Last night was a bit tough. Much like the approximately 500 nights before that.
My toddler, bless her expensive merino socks, has decided we now wake up pretty much every hour for a while. There's no convincing her otherwise.
But I can't blame last night for the Ikea-sized dark bags I'm carrying under my eyes. In fact, due to my Netflix binge-watching skills and my penchant for good pubs, I've been practising this staying up too late shebang for a while. I'm pretty good at functioning on little sleep.
But as I tried to keep my eyes open on my way into the office this morning, I thought about how easy it is to blame a parent's tiredness on bad sleep when, really, that's only one in a long list of reasons your co-workers who are parents need you to cut them some slack.
Below is a short list of only a few reasons parents you know are so exhausted (so please excuse them when they mess things up or forget to call you back).
Parents haven't slept a full night in years
Of course, sleep deprivation is a big factor in parents' exhaustion levels. The issue is that it's not the result of one or two bad nights: it's the compounding interest of months and years of bad sleep pattern, which doesn't get fixed with a good night's rest or even a good weekend.
Parents don't get any breaks
You know when you have a rough night or a rough day and you promise yourself that you'll go home and maybe have a lie-down or a drink or even go for a walk to take your mind off things? Most parents don't get that. Or at least not without a background soundtrack of kids screaming their names or begging for snacks.
When parents wake up in the morning with a sore throat and a killer headache and feel like staying in bed all day, they still have to force themselves out, do some washing, prepare some kind of healthy meal and act like they're not slowly dying inside.
(This is the bit where you stop reading and go call your parents to apologise. Go, I'll wait.)
Because parents never really get time to recover properly from when they get sick, they go through long periods of being on the verge of getting sick but not quite, and still soldering through school drop-offs, lunchboxes and hours of Peppa Pig.
Parents always thinking about at least 57 things at once
I'm trying to write this piece but I'm also thinking that I can't forget to order my daughter's replacement sippy cup and I need to check she has plenty of warm pyjamas because it's so cold now and my washing doesn't dry fast enough. And what can I make for dinner for her tonight? Is she even getting enough nutrients? I can't believe I can recite the damn
Peck Peck Peck
book entirely off by heart now. Crap, daycare emailed about something, what was that? I've had the Baby Shark song stuck in my head on repeat for the last few months. Will someone get this damn song out of my head?
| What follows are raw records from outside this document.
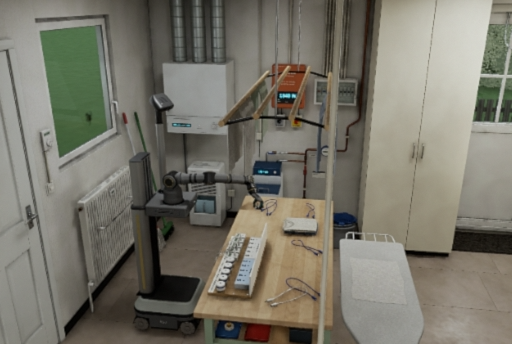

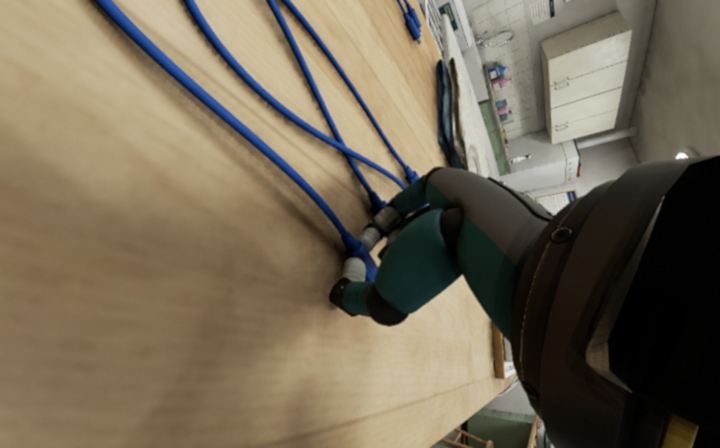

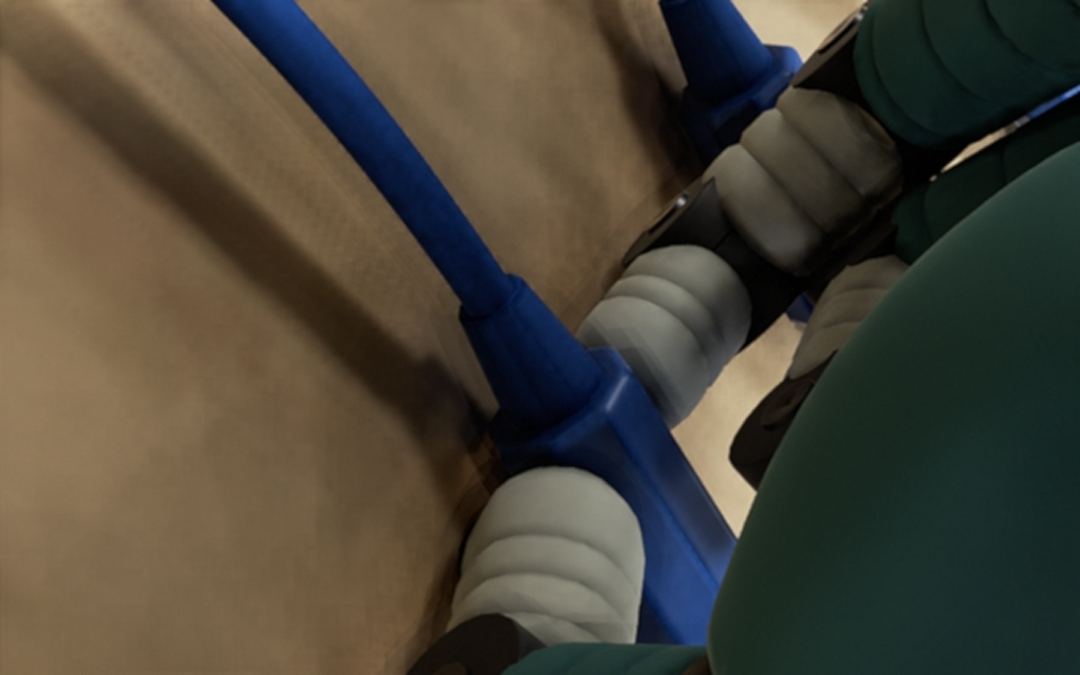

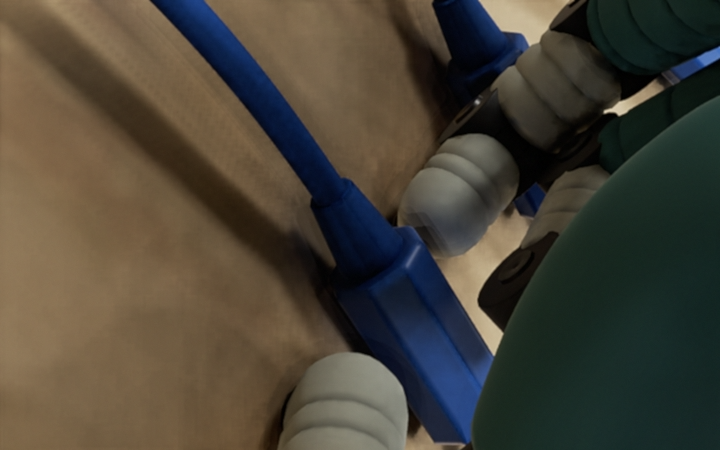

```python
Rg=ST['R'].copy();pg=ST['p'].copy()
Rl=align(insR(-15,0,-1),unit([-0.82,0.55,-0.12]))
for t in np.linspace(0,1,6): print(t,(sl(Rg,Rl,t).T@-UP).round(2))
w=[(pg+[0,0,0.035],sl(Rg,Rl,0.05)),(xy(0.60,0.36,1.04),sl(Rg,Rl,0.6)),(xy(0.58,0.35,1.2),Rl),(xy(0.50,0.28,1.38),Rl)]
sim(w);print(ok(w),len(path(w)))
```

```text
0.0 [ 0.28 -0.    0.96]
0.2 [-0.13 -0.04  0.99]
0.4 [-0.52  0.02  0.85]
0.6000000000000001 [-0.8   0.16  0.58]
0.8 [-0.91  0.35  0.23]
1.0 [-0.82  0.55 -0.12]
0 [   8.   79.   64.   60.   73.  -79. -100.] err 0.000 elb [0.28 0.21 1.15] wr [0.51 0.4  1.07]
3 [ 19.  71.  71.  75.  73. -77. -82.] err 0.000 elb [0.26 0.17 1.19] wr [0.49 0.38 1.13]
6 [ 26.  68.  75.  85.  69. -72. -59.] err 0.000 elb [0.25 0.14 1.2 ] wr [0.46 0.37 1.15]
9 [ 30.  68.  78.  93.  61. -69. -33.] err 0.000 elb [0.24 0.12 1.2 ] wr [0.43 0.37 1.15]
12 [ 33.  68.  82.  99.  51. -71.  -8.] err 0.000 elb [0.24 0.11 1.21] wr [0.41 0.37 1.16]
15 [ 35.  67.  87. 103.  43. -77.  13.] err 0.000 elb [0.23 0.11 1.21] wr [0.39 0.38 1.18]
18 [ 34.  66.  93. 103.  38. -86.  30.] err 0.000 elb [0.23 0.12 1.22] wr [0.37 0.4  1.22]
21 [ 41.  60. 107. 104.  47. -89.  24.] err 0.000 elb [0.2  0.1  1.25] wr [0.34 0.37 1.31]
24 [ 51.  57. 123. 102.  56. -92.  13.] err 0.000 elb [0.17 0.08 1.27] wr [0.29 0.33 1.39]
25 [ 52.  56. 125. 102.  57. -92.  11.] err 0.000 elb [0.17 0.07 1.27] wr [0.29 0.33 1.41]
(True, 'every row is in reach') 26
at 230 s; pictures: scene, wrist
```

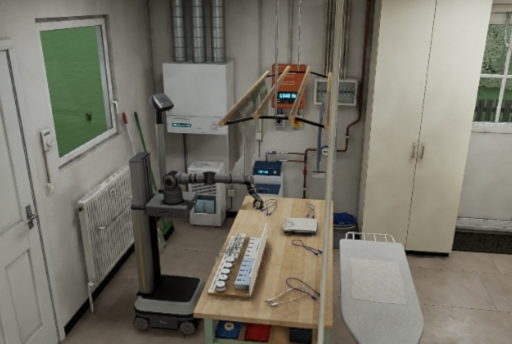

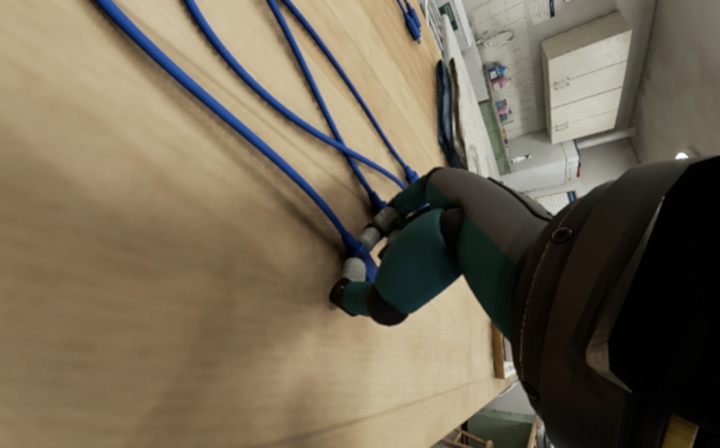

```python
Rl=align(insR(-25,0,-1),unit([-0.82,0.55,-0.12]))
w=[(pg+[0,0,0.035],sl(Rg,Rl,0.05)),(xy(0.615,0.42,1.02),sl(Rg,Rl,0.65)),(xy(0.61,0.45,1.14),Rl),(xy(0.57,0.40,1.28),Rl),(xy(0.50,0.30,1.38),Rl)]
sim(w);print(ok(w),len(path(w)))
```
Parents are always worried
I thought I had worries before and then I had a kid and now I have to admit those idiotic memes are all true and my heart does beat outside my chest and I'm always worrying about her.
As much as your co-workers love their job, let's be honest: their heart is elsewhere. It's at daycare sometimes, or at school, where you wonder what kind of merry hell they're raising that day, or it's at home with their other parent, probably driving them absolutely up the wall. The point is, my heart is not near me and I can't quadruple check she's okay every minute even though that's what I wish I could do. That's pretty exhausting.
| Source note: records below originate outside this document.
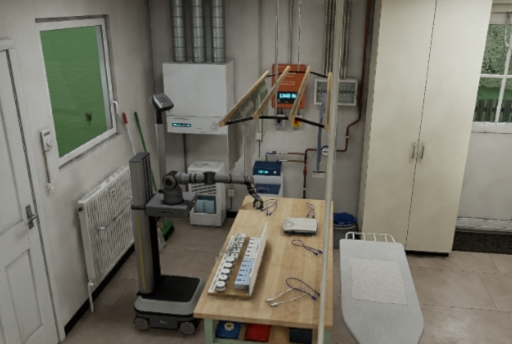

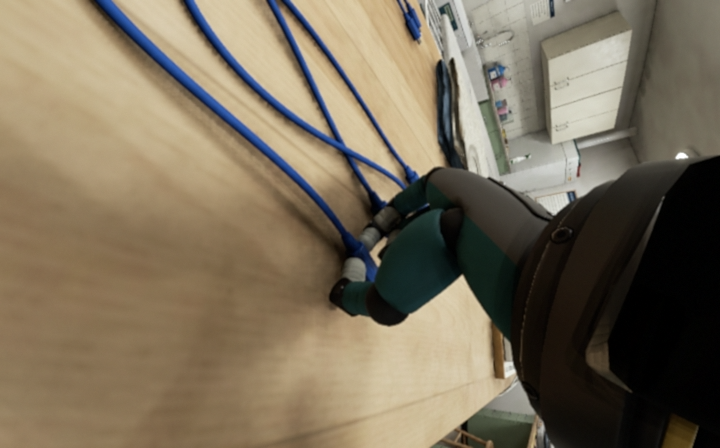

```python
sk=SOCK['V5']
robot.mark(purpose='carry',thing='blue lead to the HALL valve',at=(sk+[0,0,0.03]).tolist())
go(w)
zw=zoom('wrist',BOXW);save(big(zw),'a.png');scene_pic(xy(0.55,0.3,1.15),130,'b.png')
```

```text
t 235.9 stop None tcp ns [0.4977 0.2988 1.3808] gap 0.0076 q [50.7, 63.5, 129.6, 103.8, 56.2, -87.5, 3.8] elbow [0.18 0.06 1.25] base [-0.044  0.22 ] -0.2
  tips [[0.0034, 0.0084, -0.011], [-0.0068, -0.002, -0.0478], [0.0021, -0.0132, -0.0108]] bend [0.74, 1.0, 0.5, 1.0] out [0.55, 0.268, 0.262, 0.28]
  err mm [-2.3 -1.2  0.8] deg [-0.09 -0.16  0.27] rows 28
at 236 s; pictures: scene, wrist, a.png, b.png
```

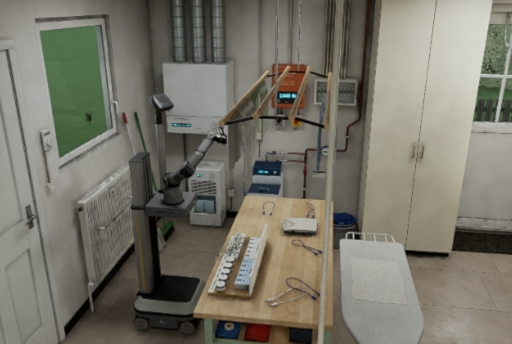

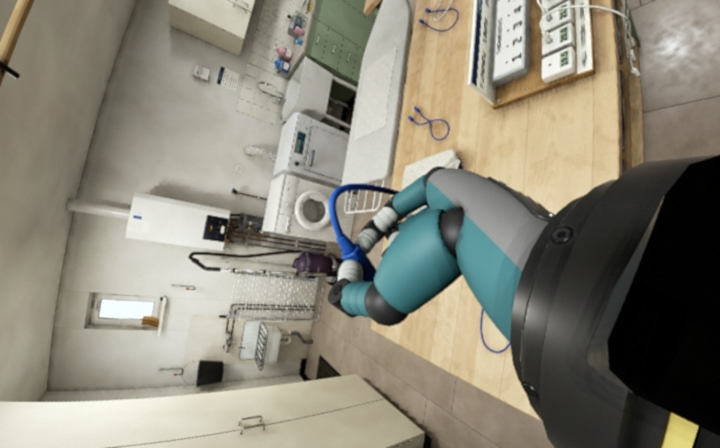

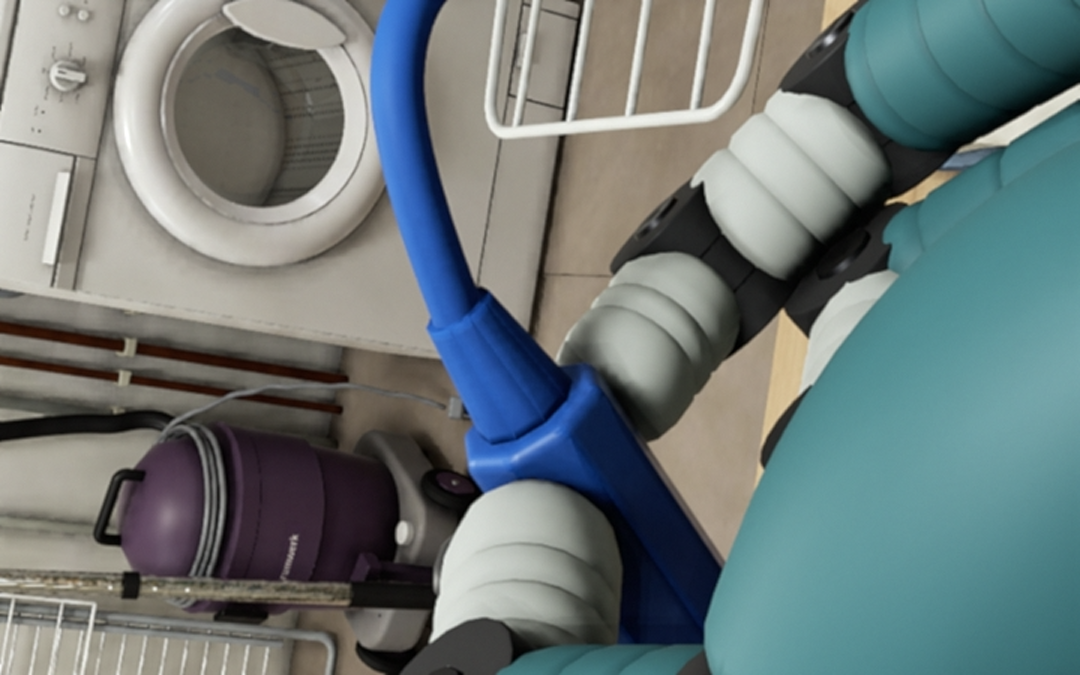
Worry is an abnormal state, a heightened state of awareness that is unsustainable for long periods of time. Parents worry a lot and that's a big reason why they need you to go buy them a coffee, please.
(Baaaaaaby shark, tu tu ru ru tu tu ru, Baby shark, tu tu ru ru tu tu ru...)
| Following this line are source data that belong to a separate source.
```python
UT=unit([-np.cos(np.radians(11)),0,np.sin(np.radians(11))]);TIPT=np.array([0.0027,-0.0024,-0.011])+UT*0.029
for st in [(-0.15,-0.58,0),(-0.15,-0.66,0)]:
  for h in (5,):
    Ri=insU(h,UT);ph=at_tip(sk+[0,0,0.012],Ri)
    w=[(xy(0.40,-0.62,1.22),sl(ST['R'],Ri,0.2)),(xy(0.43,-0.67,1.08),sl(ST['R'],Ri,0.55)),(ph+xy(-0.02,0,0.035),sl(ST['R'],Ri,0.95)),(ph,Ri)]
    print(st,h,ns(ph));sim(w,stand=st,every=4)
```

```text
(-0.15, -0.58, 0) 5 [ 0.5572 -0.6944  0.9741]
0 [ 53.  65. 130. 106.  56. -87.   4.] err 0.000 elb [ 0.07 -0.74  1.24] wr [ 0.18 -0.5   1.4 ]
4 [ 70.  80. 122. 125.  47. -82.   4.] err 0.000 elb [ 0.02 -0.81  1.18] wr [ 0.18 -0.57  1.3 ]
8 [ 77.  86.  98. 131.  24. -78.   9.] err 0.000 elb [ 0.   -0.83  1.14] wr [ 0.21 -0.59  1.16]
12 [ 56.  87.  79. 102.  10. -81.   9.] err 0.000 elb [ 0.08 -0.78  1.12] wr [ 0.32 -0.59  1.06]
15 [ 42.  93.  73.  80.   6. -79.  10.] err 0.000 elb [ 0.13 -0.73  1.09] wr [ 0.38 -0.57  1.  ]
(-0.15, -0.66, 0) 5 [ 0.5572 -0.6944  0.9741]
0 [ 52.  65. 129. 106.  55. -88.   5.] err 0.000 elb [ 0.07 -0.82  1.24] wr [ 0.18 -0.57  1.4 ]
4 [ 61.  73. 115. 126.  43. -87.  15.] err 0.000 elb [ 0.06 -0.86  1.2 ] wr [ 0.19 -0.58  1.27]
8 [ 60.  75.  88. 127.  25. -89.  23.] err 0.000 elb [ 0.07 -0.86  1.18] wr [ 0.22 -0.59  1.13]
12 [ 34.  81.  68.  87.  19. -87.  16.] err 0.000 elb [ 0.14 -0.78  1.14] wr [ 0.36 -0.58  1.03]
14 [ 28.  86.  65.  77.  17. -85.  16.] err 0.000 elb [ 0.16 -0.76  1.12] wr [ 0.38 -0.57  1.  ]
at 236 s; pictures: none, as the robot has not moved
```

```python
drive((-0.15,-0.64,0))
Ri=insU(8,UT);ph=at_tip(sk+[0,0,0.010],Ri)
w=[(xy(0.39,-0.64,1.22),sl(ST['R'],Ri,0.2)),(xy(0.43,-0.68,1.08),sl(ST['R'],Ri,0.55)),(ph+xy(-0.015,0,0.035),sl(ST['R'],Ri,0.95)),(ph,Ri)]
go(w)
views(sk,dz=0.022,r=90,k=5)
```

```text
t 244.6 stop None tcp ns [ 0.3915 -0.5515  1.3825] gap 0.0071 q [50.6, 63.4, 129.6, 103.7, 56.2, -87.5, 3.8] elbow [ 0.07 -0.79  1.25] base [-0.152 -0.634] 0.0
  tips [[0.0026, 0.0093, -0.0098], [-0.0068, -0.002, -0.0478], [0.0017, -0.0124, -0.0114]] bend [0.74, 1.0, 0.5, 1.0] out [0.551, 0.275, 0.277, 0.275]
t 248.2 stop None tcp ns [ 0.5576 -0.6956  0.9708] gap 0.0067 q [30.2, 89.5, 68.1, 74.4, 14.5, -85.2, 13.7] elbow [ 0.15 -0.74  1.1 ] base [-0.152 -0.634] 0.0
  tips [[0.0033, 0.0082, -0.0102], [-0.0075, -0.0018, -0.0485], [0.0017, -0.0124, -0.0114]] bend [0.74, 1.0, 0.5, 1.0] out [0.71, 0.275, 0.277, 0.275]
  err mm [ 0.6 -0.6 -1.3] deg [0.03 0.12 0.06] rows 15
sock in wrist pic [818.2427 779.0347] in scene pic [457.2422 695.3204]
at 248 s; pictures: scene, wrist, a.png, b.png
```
They have to squeeze in adult time when they really should be asleep
After multiple nights of hourly wake ups, sometimes you really want to send yourself to bed at 8pm when all the kids are in bed. The problem is that, if you do that, you go to bed without having had a normal adult conversation with your partner and zero chance of catching up on each other's days. So you stay up and you talk or you watch some TV together because, even if that's not the height of romance, at least none of you is cleaning up spew off the floor or wrestling with a toddler who will, under no circumstances, accept having a nappy put on.
Right, that just about sums it up, I think. I don't know. This is in no way a complaint so please don't tell me off for complaining because I'm too tired for that crap as well. This is just a justification in case I didn't text you back or didn't meet that deadline. I'm just so, so tired.